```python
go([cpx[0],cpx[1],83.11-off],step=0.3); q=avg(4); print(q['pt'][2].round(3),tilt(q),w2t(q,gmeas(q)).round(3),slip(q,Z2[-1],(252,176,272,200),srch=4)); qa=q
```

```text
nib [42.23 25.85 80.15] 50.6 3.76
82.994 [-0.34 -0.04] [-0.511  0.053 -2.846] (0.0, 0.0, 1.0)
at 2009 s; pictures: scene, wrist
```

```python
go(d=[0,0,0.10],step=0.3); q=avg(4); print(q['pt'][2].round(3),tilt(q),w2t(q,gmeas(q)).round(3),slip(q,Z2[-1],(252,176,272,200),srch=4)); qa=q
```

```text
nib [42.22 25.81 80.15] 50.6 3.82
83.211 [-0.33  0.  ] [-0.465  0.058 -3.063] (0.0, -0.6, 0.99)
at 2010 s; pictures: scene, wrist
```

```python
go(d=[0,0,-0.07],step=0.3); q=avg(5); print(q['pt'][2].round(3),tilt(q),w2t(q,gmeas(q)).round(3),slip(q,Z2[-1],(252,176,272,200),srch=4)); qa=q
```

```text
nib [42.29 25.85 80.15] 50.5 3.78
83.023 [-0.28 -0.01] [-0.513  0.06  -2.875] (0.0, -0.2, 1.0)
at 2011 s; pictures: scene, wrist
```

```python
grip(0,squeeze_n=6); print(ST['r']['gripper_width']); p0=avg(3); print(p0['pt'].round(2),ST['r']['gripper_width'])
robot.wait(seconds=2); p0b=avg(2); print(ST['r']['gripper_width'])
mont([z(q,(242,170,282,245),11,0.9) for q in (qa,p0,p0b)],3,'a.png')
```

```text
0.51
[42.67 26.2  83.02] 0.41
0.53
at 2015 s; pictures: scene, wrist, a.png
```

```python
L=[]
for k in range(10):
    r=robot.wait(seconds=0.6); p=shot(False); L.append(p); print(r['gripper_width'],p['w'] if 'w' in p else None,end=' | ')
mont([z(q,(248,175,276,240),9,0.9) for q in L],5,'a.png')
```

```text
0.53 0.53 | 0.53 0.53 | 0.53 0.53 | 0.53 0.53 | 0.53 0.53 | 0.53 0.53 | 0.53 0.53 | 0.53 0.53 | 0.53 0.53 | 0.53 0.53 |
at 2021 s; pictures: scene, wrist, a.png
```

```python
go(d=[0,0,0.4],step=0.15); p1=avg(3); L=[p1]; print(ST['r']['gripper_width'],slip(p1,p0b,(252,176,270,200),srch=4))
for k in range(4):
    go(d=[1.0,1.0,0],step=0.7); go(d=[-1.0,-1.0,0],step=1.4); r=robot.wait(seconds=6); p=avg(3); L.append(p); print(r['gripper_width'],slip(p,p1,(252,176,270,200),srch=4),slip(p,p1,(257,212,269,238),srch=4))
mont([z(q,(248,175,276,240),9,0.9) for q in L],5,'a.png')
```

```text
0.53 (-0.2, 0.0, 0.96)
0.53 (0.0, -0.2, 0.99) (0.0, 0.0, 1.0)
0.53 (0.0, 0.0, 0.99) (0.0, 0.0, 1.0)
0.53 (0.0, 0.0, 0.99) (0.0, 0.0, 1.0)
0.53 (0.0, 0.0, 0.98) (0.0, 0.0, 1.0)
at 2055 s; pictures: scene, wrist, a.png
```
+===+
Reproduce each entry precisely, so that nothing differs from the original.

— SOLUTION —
```python
go([cpx[0],cpx[1],83.11-off],step=0.3); q=avg(4); print(q['pt'][2].round(3),tilt(q),w2t(q,gmeas(q)).round(3),slip(q,Z2[-1],(252,176,272,200),srch=4)); qa=q
```

```text
nib [42.23 25.85 80.15] 50.6 3.76
82.994 [-0.34 -0.04] [-0.511  0.053 -2.846] (0.0, 0.0, 1.0)
at 2009 s; pictures: scene, wrist
```

```python
go(d=[0,0,0.10],step=0.3); q=avg(4); print(q['pt'][2].round(3),tilt(q),w2t(q,gmeas(q)).round(3),slip(q,Z2[-1],(252,176,272,200),srch=4)); qa=q
```

```text
nib [42.22 25.81 80.15] 50.6 3.82
83.211 [-0.33  0.  ] [-0.465  0.058 -3.063] (0.0, -0.6, 0.99)
at 2010 s; pictures: scene, wrist
```

```python
go(d=[0,0,-0.07],step=0.3); q=avg(5); print(q['pt'][2].round(3),tilt(q),w2t(q,gmeas(q)).round(3),slip(q,Z2[-1],(252,176,272,200),srch=4)); qa=q
```

```text
nib [42.29 25.85 80.15] 50.5 3.78
83.023 [-0.28 -0.01] [-0.513  0.06  -2.875] (0.0, -0.2, 1.0)
at 2011 s; pictures: scene, wrist
```

```python
grip(0,squeeze_n=6); print(ST['r']['gripper_width']); p0=avg(3); print(p0['pt'].round(2),ST['r']['gripper_width'])
robot.wait(seconds=2); p0b=avg(2); print(ST['r']['gripper_width'])
mont([z(q,(242,170,282,245),11,0.9) for q in (qa,p0,p0b)],3,'a.png')
```

```text
0.51
[42.67 26.2  83.02] 0.41
0.53
at 2015 s; pictures: scene, wrist, a.png
```

```python
L=[]
for k in range(10):
    r=robot.wait(seconds=0.6); p=shot(False); L.append(p); print(r['gripper_width'],p['w'] if 'w' in p else None,end=' | ')
mont([z(q,(248,175,276,240),9,0.9) for q in L],5,'a.png')
```

```text
0.53 0.53 | 0.53 0.53 | 0.53 0.53 | 0.53 0.53 | 0.53 0.53 | 0.53 0.53 | 0.53 0.53 | 0.53 0.53 | 0.53 0.53 | 0.53 0.53 |
at 2021 s; pictures: scene, wrist, a.png
```

```python
go(d=[0,0,0.4],step=0.15); p1=avg(3); L=[p1]; print(ST['r']['gripper_width'],slip(p1,p0b,(252,176,270,200),srch=4))
for k in range(4):
    go(d=[1.0,1.0,0],step=0.7); go(d=[-1.0,-1.0,0],step=1.4); r=robot.wait(seconds=6); p=avg(3); L.append(p); print(r['gripper_width'],slip(p,p1,(252,176,270,200),srch=4),slip(p,p1,(257,212,269,238),srch=4))
mont([z(q,(248,175,276,240),9,0.9) for q in L],5,'a.png')
```

```text
0.53 (-0.2, 0.0, 0.96)
0.53 (0.0, -0.2, 0.99) (0.0, 0.0, 1.0)
0.53 (0.0, 0.0, 0.99) (0.0, 0.0, 1.0)
0.53 (0.0, 0.0, 0.99) (0.0, 0.0, 1.0)
0.53 (0.0, 0.0, 0.98) (0.0, 0.0, 1.0)
at 2055 s; pictures: scene, wrist, a.png
```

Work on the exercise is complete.